Могли бы сквернослова отвести обратно в темницу, но случилось непредвиденное, все растерялись, а доктор Гануш, воспользовавшись замешательством, сбежал... Кампиан в этот момент сходил с ума. Он бесновался, кричал, бегал по судебному залу из угла в угол, звонил в колокольчик, сбегались чиновники; бургомистр усадил писаря за стол и велел ему составить акт, что за исцеление от страшной болезни он отдаст все свои деньги на строительство каплицы: несчастный верил, что бог примет от него это пожертвование. Но все уже видели, что Власть во львовском магистрате меняется, и первым это заметил Барон. Ему интересно было наблюдать, как всесильный муж теряет свое могущество. Антох присматривался к чиновникам, которые с ужасом отстранялись от Кампиана, чтобы, не приведи бог, он не прикоснулся к ним; присматривался, стараясь угадать, кому теперь будет служить, и хотел обратить на себя внимание именно того, кто будет избран бургомистром.

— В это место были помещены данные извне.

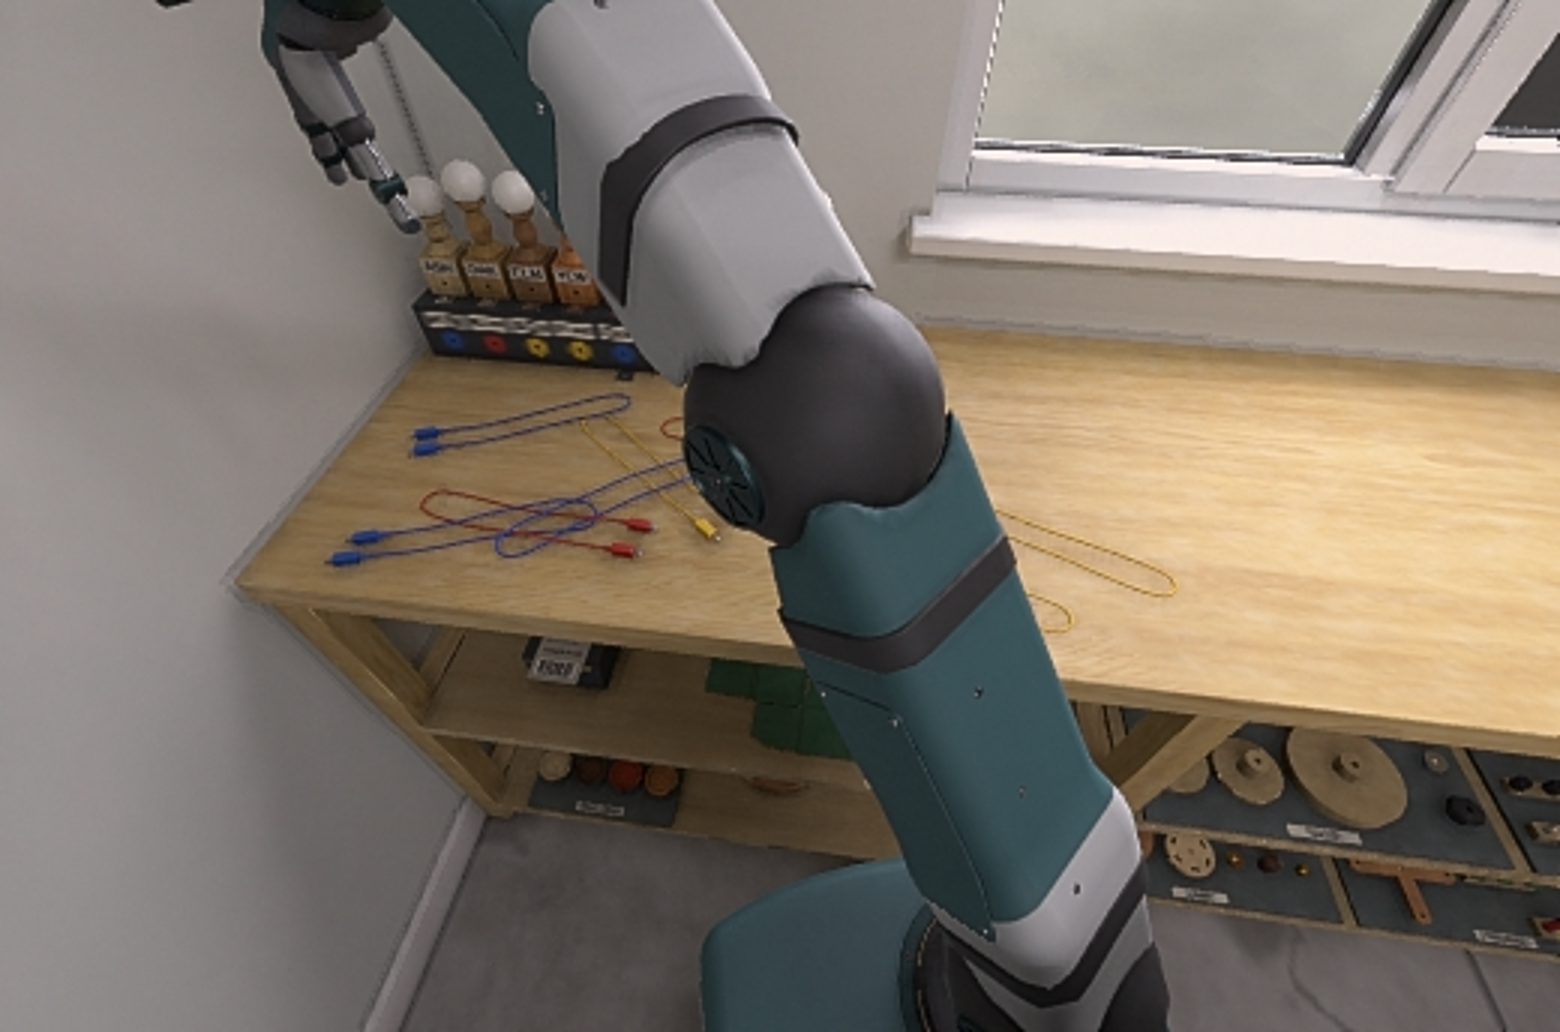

Советник Вольф Шольц подошел к Барону и шепнул ему на ухо:
— Беги живее к архиепископу, без него мы тут не обойдемся.
Антох безошибочно определил: Шольц будет бургомистром — и угадал. И как же он старался для него!
Соликовский пришел со своими слугами; слуги в кожаных рукавицах хватали безумного Кампиана, но он ускользал, вскакивал на столы, отбивался ногами, умолял не отдавать его в колонию прокаженных:
— Пан Шольц, ваша эксцеленция, подождите несколько дней, велите заложить каплицу для иезуитов, отдаю все свое имение, бог примет мое пожертвование и исцелит меня, я подпишу вексель, я уже подписал вексель на все мое богатство и отдаю его вам, пан Шольц!

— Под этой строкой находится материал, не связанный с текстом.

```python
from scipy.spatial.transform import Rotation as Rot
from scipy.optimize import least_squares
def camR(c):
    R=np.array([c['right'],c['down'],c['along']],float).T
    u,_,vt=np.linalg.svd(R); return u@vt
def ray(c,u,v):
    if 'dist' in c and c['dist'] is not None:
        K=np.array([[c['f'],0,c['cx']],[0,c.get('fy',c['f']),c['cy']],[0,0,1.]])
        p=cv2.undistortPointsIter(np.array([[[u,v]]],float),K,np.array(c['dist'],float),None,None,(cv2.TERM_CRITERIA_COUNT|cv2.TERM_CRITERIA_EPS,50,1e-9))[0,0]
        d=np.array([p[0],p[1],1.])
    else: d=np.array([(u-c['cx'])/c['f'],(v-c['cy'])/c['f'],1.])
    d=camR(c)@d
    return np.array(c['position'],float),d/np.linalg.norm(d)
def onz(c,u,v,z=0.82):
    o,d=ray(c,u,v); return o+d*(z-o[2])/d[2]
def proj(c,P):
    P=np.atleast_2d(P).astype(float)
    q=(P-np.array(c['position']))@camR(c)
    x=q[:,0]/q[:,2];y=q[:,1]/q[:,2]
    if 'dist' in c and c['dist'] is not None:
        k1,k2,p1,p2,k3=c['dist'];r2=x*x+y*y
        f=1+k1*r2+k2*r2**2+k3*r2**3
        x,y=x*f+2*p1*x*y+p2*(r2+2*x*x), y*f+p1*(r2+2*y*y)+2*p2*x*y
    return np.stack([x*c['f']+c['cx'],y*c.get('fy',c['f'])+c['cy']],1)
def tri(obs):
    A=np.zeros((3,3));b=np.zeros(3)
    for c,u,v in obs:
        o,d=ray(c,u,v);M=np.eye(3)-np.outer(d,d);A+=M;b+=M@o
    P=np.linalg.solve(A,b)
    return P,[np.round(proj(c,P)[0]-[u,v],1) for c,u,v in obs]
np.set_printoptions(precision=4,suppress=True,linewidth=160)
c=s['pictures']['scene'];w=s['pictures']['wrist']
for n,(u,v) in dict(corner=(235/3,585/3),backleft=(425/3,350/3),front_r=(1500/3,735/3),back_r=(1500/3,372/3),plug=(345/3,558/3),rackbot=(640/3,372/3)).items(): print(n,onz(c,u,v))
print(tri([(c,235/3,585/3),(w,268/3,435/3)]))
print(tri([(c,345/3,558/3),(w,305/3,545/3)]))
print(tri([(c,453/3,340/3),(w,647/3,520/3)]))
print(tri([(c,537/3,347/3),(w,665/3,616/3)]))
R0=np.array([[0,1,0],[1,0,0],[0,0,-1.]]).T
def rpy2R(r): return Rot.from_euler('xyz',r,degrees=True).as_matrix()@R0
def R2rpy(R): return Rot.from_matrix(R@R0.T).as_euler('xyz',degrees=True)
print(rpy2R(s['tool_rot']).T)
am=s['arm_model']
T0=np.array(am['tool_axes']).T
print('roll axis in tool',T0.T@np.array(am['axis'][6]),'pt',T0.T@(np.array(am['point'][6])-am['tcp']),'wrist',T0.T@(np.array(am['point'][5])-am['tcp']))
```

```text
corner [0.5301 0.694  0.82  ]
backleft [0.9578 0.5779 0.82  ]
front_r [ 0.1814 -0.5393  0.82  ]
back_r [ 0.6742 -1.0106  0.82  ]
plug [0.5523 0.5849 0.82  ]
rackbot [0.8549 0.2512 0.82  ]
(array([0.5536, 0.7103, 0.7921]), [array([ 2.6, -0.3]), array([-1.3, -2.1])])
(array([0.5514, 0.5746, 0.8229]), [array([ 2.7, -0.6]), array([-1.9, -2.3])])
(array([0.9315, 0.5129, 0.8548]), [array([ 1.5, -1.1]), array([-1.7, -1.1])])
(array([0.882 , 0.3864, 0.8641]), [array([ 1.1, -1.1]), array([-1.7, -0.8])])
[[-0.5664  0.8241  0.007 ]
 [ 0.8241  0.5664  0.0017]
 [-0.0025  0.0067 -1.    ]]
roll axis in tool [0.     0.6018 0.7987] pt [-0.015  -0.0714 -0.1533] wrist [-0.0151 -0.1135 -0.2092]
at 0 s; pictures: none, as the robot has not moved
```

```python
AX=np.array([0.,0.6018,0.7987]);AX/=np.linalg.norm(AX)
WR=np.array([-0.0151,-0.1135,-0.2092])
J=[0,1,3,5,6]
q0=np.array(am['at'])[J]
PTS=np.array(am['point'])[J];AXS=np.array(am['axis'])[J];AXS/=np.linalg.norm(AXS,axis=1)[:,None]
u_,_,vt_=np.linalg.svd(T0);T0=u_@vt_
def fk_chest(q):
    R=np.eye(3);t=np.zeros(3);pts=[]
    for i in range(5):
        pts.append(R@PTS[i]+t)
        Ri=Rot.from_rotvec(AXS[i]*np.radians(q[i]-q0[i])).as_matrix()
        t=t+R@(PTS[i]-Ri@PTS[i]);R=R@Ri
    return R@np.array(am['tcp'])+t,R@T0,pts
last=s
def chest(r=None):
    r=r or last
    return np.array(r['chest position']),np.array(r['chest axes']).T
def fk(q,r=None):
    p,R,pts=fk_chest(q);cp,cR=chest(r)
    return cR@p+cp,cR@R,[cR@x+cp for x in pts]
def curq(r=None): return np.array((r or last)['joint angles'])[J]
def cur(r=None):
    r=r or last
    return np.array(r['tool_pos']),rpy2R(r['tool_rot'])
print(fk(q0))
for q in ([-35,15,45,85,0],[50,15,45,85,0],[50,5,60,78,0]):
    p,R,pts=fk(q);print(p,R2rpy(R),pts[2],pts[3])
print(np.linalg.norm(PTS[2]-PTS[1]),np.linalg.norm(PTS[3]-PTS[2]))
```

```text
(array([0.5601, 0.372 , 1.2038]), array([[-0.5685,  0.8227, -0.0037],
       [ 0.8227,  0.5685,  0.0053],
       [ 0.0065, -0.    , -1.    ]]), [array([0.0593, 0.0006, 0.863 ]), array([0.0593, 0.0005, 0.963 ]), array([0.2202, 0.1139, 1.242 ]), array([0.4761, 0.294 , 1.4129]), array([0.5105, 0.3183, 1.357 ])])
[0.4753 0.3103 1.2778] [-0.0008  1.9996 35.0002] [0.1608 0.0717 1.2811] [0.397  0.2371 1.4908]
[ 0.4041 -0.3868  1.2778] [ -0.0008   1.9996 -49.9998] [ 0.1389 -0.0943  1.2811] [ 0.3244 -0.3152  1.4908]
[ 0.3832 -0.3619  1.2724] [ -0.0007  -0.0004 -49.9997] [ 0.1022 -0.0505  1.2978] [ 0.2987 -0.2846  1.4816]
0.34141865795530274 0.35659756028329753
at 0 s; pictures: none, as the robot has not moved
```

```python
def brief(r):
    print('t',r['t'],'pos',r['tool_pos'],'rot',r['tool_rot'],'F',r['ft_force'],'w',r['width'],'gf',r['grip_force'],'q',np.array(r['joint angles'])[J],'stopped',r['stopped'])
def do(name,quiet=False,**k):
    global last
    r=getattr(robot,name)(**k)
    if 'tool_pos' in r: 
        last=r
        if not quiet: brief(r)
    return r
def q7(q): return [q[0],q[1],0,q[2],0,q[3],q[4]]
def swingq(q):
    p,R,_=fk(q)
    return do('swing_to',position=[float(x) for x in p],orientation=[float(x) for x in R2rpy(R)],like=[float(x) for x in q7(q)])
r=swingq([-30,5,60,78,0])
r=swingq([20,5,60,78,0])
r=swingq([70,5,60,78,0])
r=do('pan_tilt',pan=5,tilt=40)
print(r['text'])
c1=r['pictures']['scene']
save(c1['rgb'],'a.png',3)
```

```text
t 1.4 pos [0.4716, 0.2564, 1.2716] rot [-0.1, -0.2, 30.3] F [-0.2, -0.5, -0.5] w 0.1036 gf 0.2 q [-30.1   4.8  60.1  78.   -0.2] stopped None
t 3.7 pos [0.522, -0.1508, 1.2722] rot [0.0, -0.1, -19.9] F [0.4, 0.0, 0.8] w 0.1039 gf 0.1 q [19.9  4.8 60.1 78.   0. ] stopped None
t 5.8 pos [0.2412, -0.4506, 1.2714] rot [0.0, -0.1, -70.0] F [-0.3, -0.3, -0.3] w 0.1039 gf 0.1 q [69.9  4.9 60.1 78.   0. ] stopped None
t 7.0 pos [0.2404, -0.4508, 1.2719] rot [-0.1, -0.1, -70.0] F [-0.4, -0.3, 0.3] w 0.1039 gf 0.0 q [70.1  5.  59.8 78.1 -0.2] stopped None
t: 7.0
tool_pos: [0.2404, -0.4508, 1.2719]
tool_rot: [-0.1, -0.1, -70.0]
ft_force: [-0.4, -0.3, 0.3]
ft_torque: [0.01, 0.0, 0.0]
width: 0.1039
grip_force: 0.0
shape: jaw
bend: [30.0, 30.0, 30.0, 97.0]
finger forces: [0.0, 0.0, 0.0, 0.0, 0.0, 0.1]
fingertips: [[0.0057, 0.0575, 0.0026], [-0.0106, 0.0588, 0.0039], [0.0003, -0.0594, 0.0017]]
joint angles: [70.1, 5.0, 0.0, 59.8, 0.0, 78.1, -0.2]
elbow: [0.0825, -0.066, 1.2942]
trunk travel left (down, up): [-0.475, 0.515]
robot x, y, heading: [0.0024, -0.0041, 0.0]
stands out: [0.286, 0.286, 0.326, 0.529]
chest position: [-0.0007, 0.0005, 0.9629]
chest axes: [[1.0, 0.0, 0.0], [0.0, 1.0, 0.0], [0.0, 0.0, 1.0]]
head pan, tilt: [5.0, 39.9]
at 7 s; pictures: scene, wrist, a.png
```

Вольф Шольц не побоялся, выхватил вексель из рук Кампиана и закричал на слуг:
— Да хватайте же его, а то он нас всех заразит! Тогда старательный и верный Барон — таки он! — отнял у какого-то слуги рукавицы, подкрался сзади и схватил за локти своего бывшего повелителя. Тот кричал, плакал, просил, но Барон был неумолим. Он теперь служил Шольцу и усердно выполнял его приказ — скручивал прокаженному руки. Слуги архиепископа связали Кампиана, и он уже никому не был страшен. Его спокойно можно было вывести за пределы города, чтобы там отдать бывшего бургомистра Львова во власть бургомистра прокаженных Тимка Пенёнжека. Но Антох продолжал стараться изо всех сил: дубасил Кампиана по спине кулаками, чтобы угодить Вольфу Шольцу.

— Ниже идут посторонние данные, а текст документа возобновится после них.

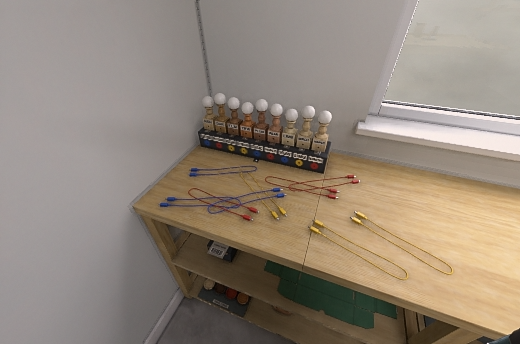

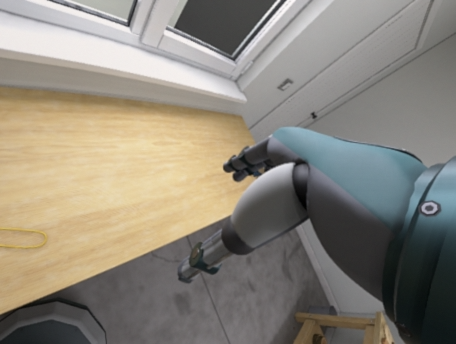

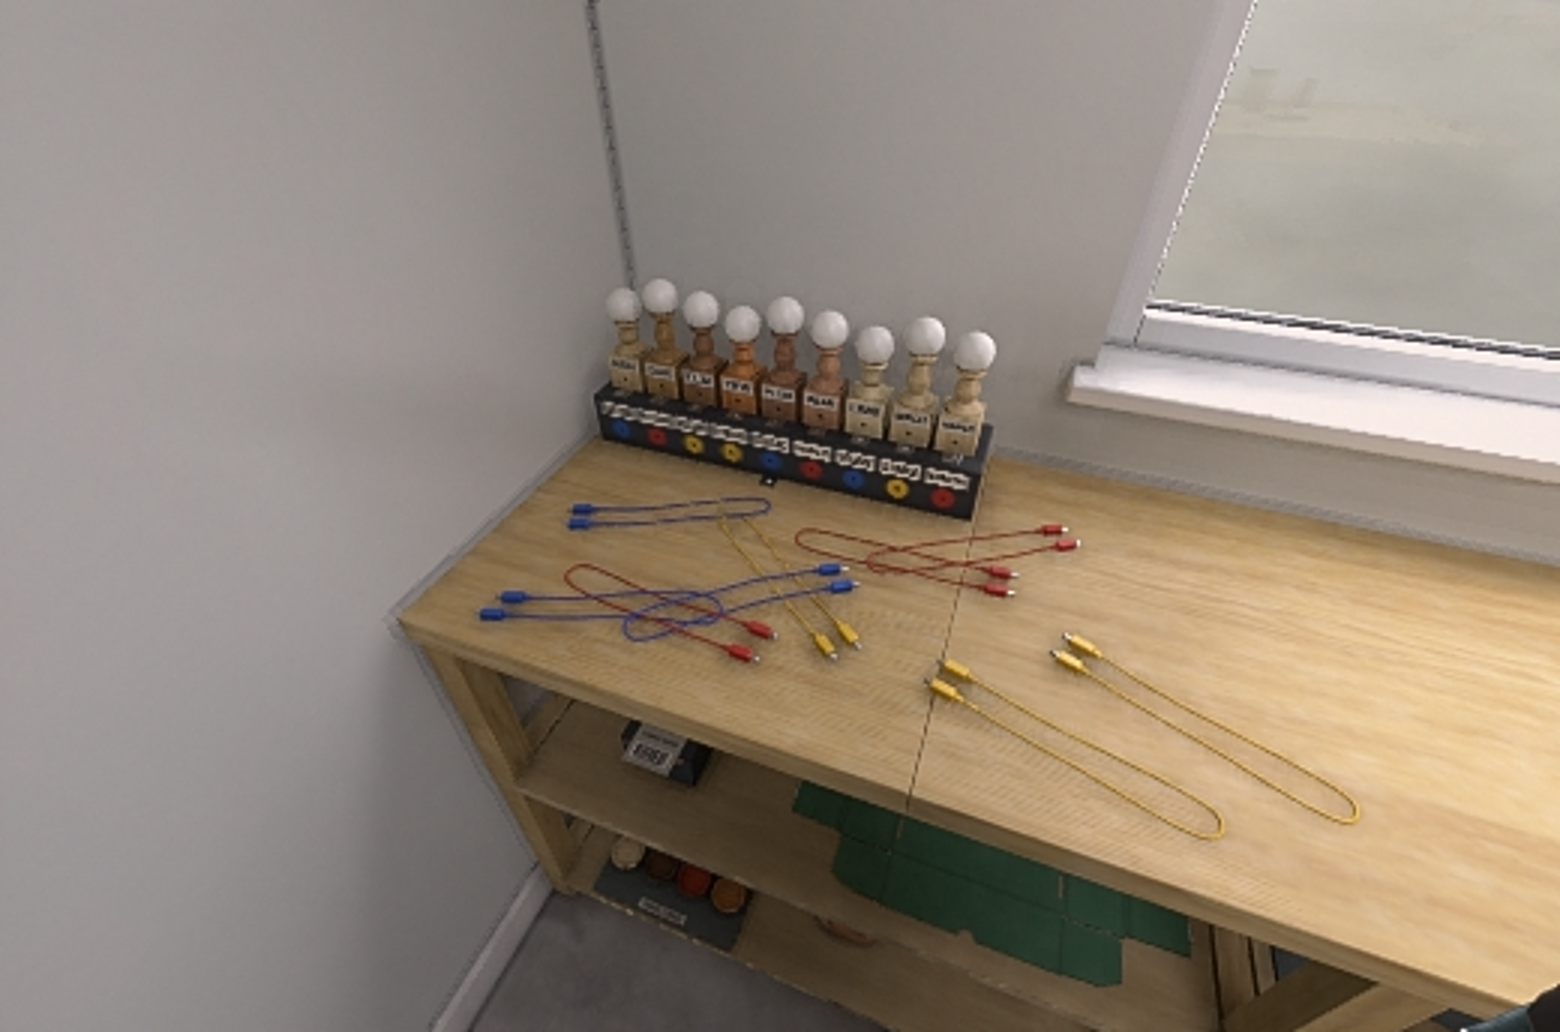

Барон вдруг остановился — он приближался как раз к Краковским воротам — и в этот момент понял все. Перестарался!.. О небо, почему человек устроен так, что ни в чем меры не знает?! Тогда же, собственно, он и впал в немилость. Антох теперь ясно помнил: он колотил связанного Кампиана по спине и посматривал на Соликовского и Шольца: как они оценивают его работу. Архиепископ скупо посмеивался, Шольц же все мрачнел и мрачнел, наконец шикнул на Барона:
— Да хватит уже! — И, повернувшись к Соликовскому, добавил: — А он, ваша эксцеленция, слишком усердный, слишком!